La rencontre manquée
Le voilà. Je n’ai rien vu. Qu’une silhouette magnifique qui fuit devant moi. Les bois d’un jeune adulte, qui déjà prennent une forme majestueuse. Je reste figée, engluée dans ce pas qui l’a fait fuir. Dégoûtée, en colère. J’ai effrayé un magnifique cerf.
Déjà je me figure ce qui aurait pour être. Une de ces rencontres miraculeuses où tu te sens privilégié, humilié – dans l’authentique sens de celui qui gagne en humilité – car remis à ta juste place dans le vivant. À ce moment, tout ce que tu espères, c’est que l’animal t’ignore, et qu’il continue sa vie tranquille. C’est le plus beau cadeau qu’un animal sauvage puisse te faire : t’ignorer, et te montrer par là que tu n’es pas un danger. Alors tu oublies le froid et la crampe. Tu restes là où il t’a surpris, et tu cueilles cet instant privilégié dans la pluie et le vent. Quand tu en ressors, tu as pris une autre dimension.
Aujourd’hui ça ne m’arrivera pas. Pétrifiée devant les branches qui bougent encore de sa fuite, je ramasse les regrets d’une rencontre manquée, et j’écoute la leçon.
La leçon
Les rencontres animales m’ont toujours été offertes quand je ne les attendais plus. Mais encore faut-il que je sois prête à les recevoir si elles se présentent. À trop rester empêtrée dans mes pensées, je ne suis pas attentive, et j’arrive comme un boulet en faisant fuir l’animal. Il faut pouvoir être attentif, sans attendre. Se maintenir dans la tension de la réceptivité, en ayant totalement relâché l’attente (l’expectation en anglais serait un mot plus précis). Être en espérance, parce qu’on a enfin relâché l’espoir. L’espoir est une hypertension. L’espérance est un relâchement de l’espoir.

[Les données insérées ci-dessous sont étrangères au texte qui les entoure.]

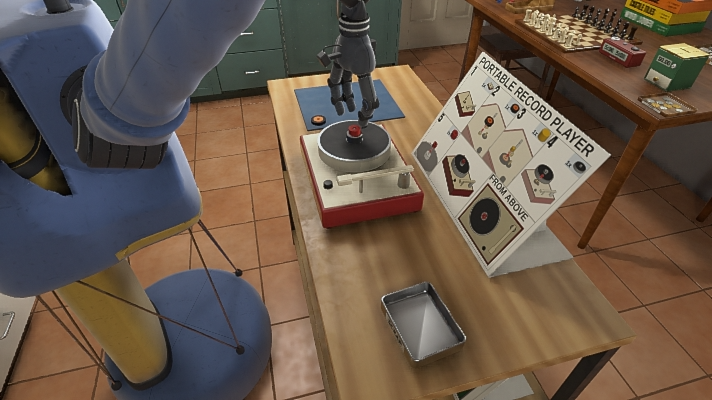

Il s’agit d’être présent à ce que je fais, d’être conscient de mon geste : du poids de mon pied, du volume de ma voix, du ton sur lequel je prononce ces mots, du regard que j’impose ou que je refuse à l’autre. Savoir peser le poids de mon silence comme celui de mon bavardage. Et dans cette conscience, et par cette conscience, pouvoir m’abandonner à tout ce qui peut advenir. Savoir accueillir et pouvoir répondre à cette rencontre imprévue, à ce détour du chemin, à cet horaire bousculé, à ces a priori que j’avais et finalement…
Disponible et attentif
Un cerf en fuite vient de m’apprendre l’art d’être attentif et disponible. En tension et en relâchement. Me laisser porter, mais ne jamais m’en remettre. Marcher sur mon chemin de vie sans brandir les pancartes de mes désirs, mes aspirations, de mes peurs ou de mes croyances. Mais bien y marcher avec mon pas, mon déhanché, ma vitesse. En pleine conscience et en pleine vérité de ce que je suis. Ne pas m’absenter, jamais. Pour ne pas faire fuir les chances qui s’offrent. Ne plus espérer que ça arrive, mais se contenter d’être une partie du vent qui forme une grande vague, vers un autre monde possible.

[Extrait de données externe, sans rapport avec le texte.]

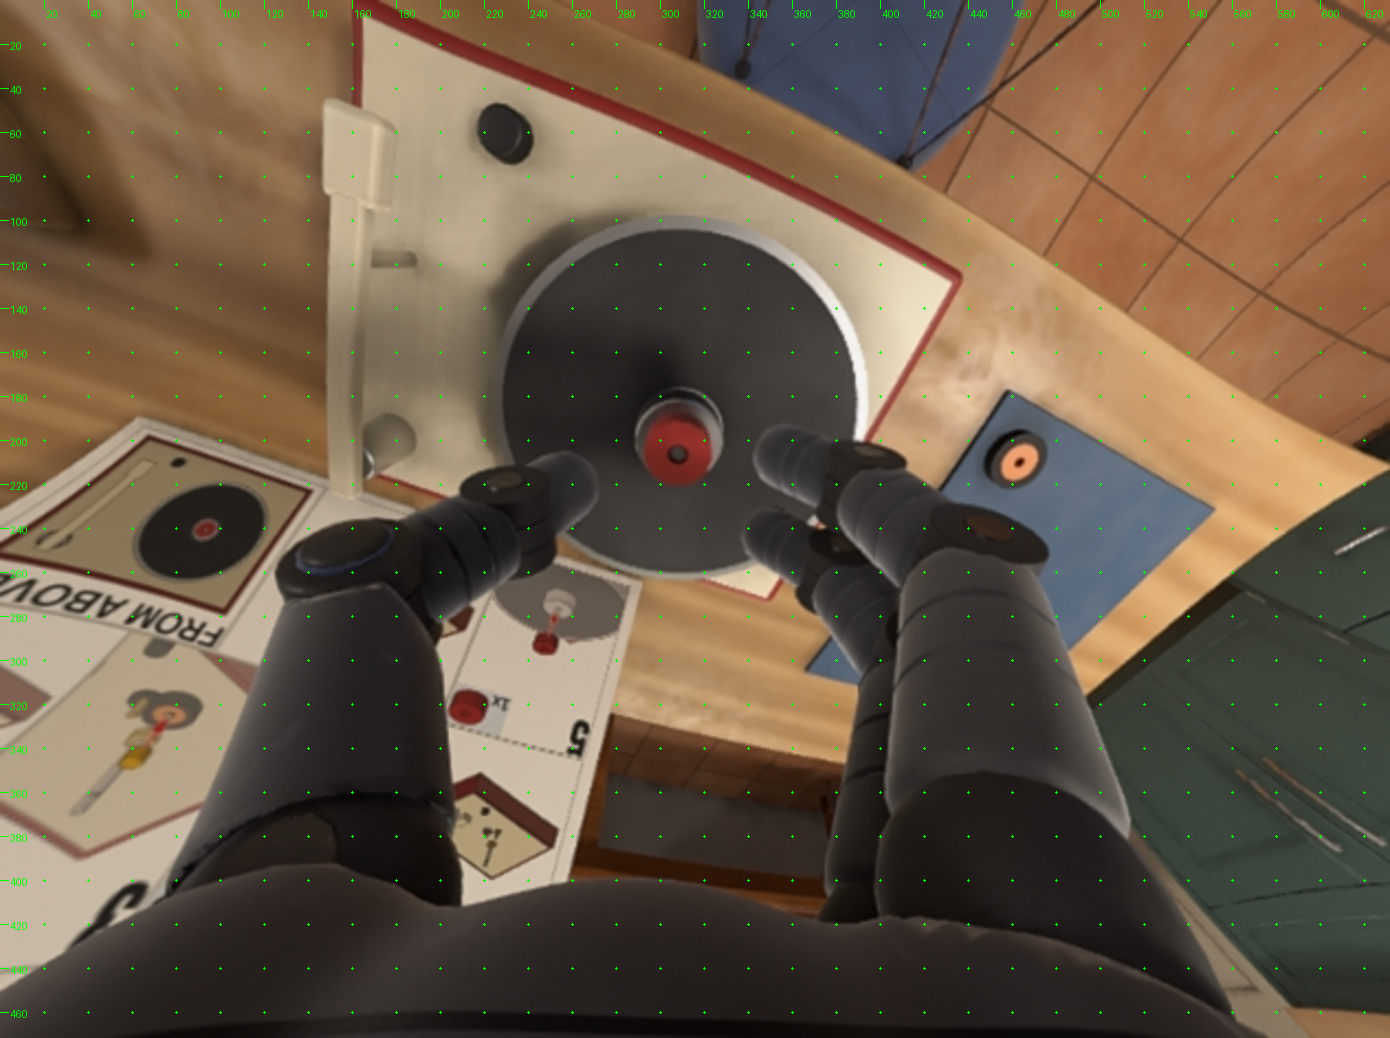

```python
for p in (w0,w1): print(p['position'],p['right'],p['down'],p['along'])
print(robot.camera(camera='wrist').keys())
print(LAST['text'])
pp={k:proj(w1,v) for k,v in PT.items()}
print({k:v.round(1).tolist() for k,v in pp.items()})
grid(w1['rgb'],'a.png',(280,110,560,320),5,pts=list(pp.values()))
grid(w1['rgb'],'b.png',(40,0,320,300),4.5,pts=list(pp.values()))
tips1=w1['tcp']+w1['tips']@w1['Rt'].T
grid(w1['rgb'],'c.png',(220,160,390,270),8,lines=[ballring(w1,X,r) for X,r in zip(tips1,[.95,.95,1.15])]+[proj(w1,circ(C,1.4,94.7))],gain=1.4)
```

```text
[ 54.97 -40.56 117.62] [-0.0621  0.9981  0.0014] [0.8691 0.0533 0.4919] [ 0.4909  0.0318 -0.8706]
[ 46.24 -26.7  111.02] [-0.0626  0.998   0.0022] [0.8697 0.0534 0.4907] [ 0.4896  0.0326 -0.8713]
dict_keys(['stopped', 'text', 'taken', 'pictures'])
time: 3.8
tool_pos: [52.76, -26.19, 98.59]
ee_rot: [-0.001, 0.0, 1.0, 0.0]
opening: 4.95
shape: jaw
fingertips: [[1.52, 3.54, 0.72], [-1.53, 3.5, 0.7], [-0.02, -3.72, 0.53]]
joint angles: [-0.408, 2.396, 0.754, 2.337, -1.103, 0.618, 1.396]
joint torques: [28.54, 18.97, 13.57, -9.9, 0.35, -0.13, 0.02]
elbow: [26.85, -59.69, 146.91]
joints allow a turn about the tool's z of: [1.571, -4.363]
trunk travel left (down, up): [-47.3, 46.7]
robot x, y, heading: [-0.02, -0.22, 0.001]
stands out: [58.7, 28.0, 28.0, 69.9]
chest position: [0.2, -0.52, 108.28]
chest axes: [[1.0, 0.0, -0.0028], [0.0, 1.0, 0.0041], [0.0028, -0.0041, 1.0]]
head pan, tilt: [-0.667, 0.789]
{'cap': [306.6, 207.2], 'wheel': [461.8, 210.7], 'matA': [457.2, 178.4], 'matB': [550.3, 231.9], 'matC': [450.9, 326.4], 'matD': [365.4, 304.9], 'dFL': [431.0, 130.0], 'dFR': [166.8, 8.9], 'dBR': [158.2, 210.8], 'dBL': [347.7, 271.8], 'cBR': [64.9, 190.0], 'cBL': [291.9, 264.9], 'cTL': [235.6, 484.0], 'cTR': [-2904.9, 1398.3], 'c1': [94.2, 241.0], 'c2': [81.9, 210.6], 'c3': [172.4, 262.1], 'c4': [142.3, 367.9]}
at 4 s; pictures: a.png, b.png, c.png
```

Ce jour-là, j’ai marché avec des œillères. J’ai marché pour fuir. Je marchais contre le monde qui me ferme toujours ses portes. Si j’avais été attentive au monde que je pénétrais, mon pas aurait été plus léger, et j’aurais repéré le cerf, assez tôt pour m’arrêter avant de l’effrayer. Sa présence aurait été un cadeau. À moins… qu’elle le soit quand même. Et que je n’ai plus qu’à le remercier d’avoir fui ce jour-là.